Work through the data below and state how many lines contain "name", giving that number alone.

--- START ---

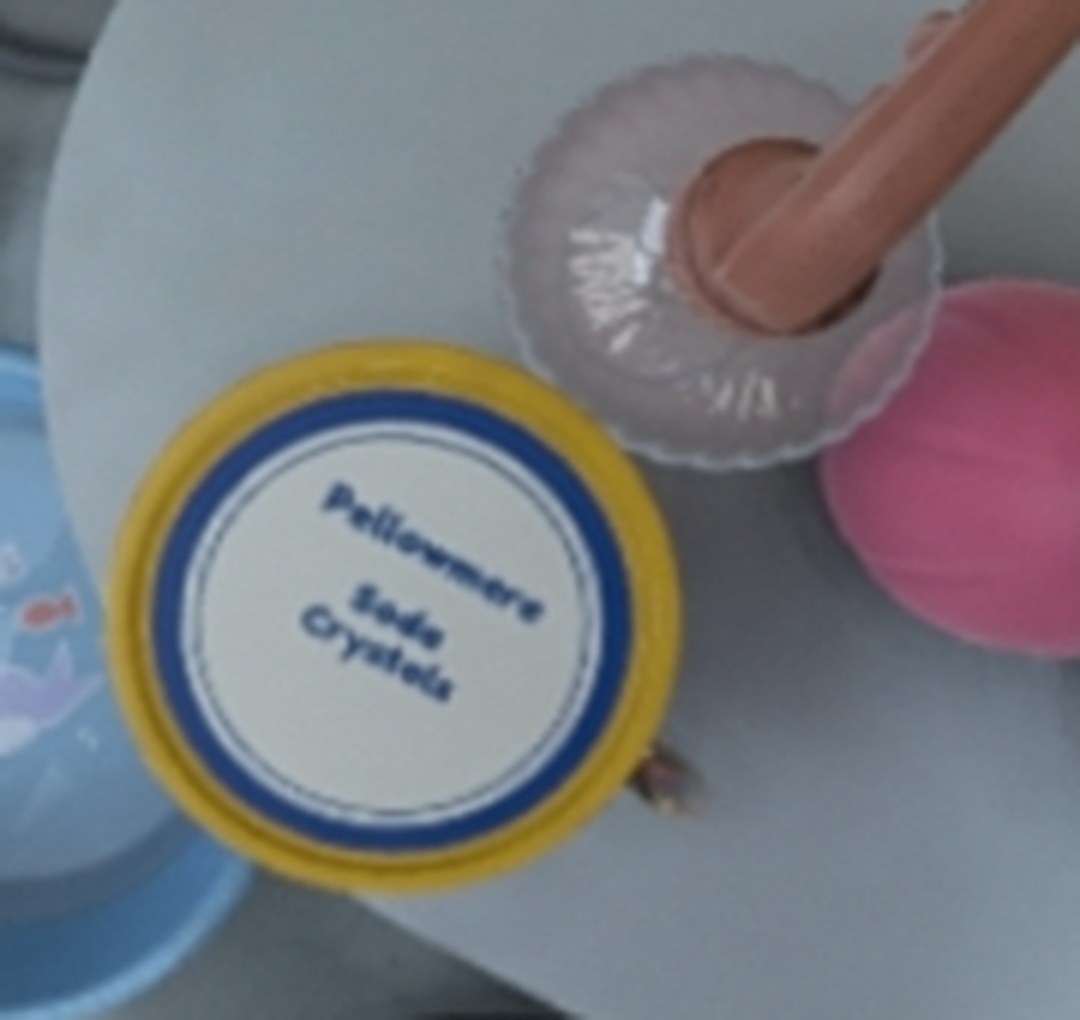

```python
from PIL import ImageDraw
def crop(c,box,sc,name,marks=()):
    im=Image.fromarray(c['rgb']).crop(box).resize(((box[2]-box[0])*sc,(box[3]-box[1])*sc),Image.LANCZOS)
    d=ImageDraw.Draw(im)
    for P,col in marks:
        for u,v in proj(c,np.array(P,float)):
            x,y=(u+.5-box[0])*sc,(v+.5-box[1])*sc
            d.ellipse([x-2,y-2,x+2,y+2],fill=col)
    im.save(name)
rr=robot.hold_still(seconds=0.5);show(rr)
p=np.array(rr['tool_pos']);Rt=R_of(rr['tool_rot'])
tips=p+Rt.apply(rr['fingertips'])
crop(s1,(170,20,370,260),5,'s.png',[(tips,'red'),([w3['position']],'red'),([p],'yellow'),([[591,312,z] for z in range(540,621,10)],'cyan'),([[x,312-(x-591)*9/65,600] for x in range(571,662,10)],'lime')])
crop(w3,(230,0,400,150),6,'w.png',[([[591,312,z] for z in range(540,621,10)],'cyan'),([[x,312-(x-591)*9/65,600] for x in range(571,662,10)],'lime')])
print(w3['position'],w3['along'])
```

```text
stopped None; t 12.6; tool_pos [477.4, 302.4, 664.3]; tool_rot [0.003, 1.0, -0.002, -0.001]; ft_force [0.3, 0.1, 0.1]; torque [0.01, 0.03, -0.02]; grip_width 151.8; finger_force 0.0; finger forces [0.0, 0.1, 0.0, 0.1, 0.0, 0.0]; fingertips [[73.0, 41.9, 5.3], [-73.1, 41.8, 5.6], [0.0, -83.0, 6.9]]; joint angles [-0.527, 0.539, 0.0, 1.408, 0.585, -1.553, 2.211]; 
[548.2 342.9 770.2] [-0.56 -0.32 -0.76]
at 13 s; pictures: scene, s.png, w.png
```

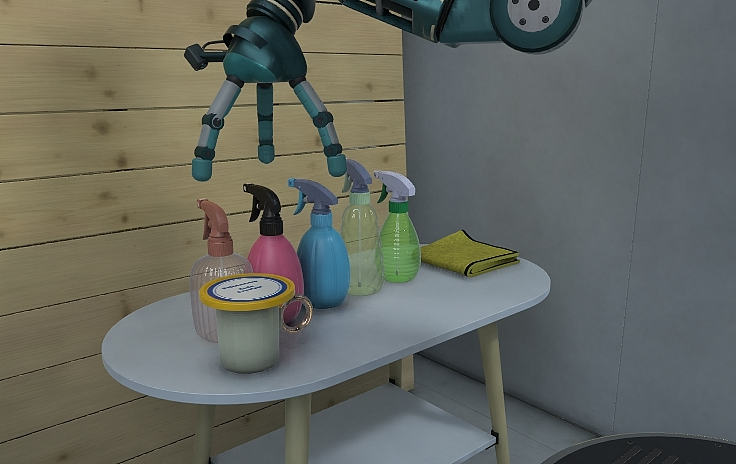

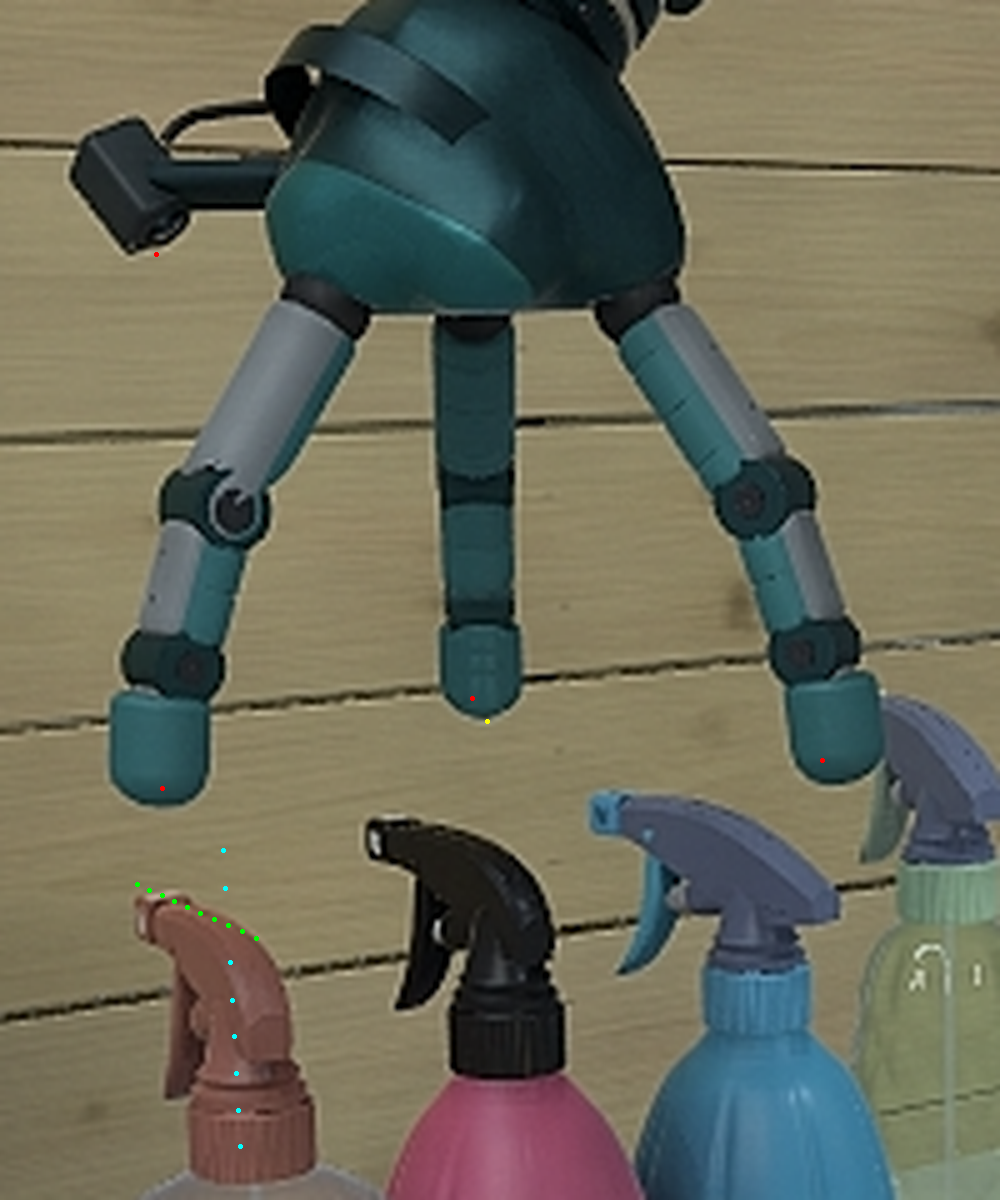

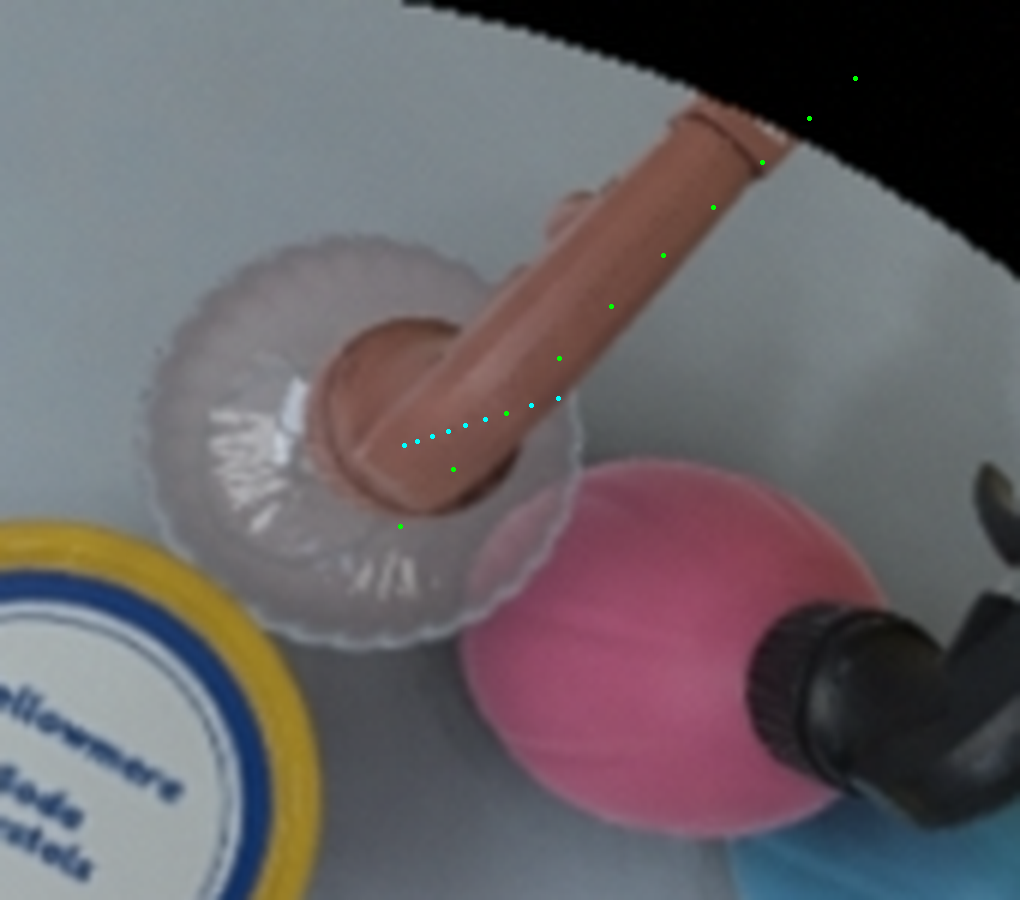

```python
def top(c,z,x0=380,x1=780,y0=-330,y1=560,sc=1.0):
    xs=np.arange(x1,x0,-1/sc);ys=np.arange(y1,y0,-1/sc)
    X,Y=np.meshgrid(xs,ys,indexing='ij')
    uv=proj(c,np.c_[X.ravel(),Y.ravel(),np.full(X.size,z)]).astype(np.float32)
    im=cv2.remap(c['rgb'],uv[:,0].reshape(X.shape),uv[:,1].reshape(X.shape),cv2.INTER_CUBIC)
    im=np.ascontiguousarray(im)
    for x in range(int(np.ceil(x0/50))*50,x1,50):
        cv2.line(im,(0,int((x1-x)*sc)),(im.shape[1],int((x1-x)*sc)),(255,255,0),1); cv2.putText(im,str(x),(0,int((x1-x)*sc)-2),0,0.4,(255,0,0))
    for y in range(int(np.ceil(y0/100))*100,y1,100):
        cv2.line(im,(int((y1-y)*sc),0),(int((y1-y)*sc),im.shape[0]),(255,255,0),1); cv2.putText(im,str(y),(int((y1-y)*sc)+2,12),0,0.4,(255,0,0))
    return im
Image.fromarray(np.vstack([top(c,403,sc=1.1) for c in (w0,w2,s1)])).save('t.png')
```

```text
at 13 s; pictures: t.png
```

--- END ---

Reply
2